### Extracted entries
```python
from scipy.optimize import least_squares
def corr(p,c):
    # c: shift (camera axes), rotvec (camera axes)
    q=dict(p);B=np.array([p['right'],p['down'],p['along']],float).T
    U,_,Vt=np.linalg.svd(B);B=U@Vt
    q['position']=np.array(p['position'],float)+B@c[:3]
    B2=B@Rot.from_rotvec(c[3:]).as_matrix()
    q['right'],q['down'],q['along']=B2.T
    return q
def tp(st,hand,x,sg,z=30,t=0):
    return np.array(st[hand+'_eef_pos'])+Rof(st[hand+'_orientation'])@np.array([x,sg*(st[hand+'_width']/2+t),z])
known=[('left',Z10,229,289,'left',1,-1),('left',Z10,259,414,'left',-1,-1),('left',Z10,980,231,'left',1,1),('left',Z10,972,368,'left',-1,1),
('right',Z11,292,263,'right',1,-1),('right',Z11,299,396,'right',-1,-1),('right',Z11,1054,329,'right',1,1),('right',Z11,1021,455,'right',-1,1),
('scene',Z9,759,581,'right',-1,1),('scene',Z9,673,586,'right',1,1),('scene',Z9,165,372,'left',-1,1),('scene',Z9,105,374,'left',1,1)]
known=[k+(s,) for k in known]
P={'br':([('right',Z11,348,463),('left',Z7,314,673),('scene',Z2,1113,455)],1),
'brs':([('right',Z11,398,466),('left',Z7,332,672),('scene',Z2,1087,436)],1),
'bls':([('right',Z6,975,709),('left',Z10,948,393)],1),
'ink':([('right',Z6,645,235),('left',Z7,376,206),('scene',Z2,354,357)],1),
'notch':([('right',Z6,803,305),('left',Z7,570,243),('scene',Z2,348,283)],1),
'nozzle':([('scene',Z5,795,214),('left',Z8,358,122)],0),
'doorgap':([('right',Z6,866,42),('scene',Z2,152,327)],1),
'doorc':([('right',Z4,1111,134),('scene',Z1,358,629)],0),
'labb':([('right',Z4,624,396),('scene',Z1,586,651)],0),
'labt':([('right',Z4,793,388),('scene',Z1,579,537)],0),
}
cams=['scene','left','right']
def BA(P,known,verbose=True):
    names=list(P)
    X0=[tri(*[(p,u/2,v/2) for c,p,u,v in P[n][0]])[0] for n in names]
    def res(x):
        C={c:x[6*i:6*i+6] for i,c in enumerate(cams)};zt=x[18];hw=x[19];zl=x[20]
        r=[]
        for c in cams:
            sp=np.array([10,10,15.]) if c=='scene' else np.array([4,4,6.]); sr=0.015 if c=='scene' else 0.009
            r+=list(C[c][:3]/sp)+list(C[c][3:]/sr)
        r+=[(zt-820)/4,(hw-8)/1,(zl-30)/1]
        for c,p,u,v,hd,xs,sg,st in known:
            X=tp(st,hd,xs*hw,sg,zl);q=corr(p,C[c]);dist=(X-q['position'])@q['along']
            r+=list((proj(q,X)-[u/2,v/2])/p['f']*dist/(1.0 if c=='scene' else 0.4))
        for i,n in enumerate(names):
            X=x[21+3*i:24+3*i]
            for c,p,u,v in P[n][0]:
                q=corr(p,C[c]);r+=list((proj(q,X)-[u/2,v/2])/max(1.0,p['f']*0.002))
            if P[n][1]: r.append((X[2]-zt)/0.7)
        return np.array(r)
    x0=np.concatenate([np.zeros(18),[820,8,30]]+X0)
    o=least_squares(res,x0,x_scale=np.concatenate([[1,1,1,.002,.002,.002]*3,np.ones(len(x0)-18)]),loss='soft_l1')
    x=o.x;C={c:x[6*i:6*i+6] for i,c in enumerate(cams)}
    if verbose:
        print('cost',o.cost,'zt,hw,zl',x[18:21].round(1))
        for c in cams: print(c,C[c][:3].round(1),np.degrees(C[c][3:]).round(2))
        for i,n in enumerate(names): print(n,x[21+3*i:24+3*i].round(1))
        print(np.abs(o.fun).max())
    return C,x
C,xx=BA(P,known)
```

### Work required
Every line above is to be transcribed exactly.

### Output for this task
```python
from scipy.optimize import least_squares
def corr(p,c):
    # c: shift (camera axes), rotvec (camera axes)
    q=dict(p);B=np.array([p['right'],p['down'],p['along']],float).T
    U,_,Vt=np.linalg.svd(B);B=U@Vt
    q['position']=np.array(p['position'],float)+B@c[:3]
    B2=B@Rot.from_rotvec(c[3:]).as_matrix()
    q['right'],q['down'],q['along']=B2.T
    return q
def tp(st,hand,x,sg,z=30,t=0):
    return np.array(st[hand+'_eef_pos'])+Rof(st[hand+'_orientation'])@np.array([x,sg*(st[hand+'_width']/2+t),z])
known=[('left',Z10,229,289,'left',1,-1),('left',Z10,259,414,'left',-1,-1),('left',Z10,980,231,'left',1,1),('left',Z10,972,368,'left',-1,1),
('right',Z11,292,263,'right',1,-1),('right',Z11,299,396,'right',-1,-1),('right',Z11,1054,329,'right',1,1),('right',Z11,1021,455,'right',-1,1),
('scene',Z9,759,581,'right',-1,1),('scene',Z9,673,586,'right',1,1),('scene',Z9,165,372,'left',-1,1),('scene',Z9,105,374,'left',1,1)]
known=[k+(s,) for k in known]
P={'br':([('right',Z11,348,463),('left',Z7,314,673),('scene',Z2,1113,455)],1),
'brs':([('right',Z11,398,466),('left',Z7,332,672),('scene',Z2,1087,436)],1),
'bls':([('right',Z6,975,709),('left',Z10,948,393)],1),
'ink':([('right',Z6,645,235),('left',Z7,376,206),('scene',Z2,354,357)],1),
'notch':([('right',Z6,803,305),('left',Z7,570,243),('scene',Z2,348,283)],1),
'nozzle':([('scene',Z5,795,214),('left',Z8,358,122)],0),
'doorgap':([('right',Z6,866,42),('scene',Z2,152,327)],1),
'doorc':([('right',Z4,1111,134),('scene',Z1,358,629)],0),
'labb':([('right',Z4,624,396),('scene',Z1,586,651)],0),
'labt':([('right',Z4,793,388),('scene',Z1,579,537)],0),
}
cams=['scene','left','right']
def BA(P,known,verbose=True):
    names=list(P)
    X0=[tri(*[(p,u/2,v/2) for c,p,u,v in P[n][0]])[0] for n in names]
    def res(x):
        C={c:x[6*i:6*i+6] for i,c in enumerate(cams)};zt=x[18];hw=x[19];zl=x[20]
        r=[]
        for c in cams:
            sp=np.array([10,10,15.]) if c=='scene' else np.array([4,4,6.]); sr=0.015 if c=='scene' else 0.009
            r+=list(C[c][:3]/sp)+list(C[c][3:]/sr)
        r+=[(zt-820)/4,(hw-8)/1,(zl-30)/1]
        for c,p,u,v,hd,xs,sg,st in known:
            X=tp(st,hd,xs*hw,sg,zl);q=corr(p,C[c]);dist=(X-q['position'])@q['along']
            r+=list((proj(q,X)-[u/2,v/2])/p['f']*dist/(1.0 if c=='scene' else 0.4))
        for i,n in enumerate(names):
            X=x[21+3*i:24+3*i]
            for c,p,u,v in P[n][0]:
                q=corr(p,C[c]);r+=list((proj(q,X)-[u/2,v/2])/max(1.0,p['f']*0.002))
            if P[n][1]: r.append((X[2]-zt)/0.7)
        return np.array(r)
    x0=np.concatenate([np.zeros(18),[820,8,30]]+X0)
    o=least_squares(res,x0,x_scale=np.concatenate([[1,1,1,.002,.002,.002]*3,np.ones(len(x0)-18)]),loss='soft_l1')
    x=o.x;C={c:x[6*i:6*i+6] for i,c in enumerate(cams)}
    if verbose:
        print('cost',o.cost,'zt,hw,zl',x[18:21].round(1))
        for c in cams: print(c,C[c][:3].round(1),np.degrees(C[c][3:]).round(2))
        for i,n in enumerate(names): print(n,x[21+3*i:24+3*i].round(1))
        print(np.abs(o.fun).max())
    return C,x
C,xx=BA(P,known)
```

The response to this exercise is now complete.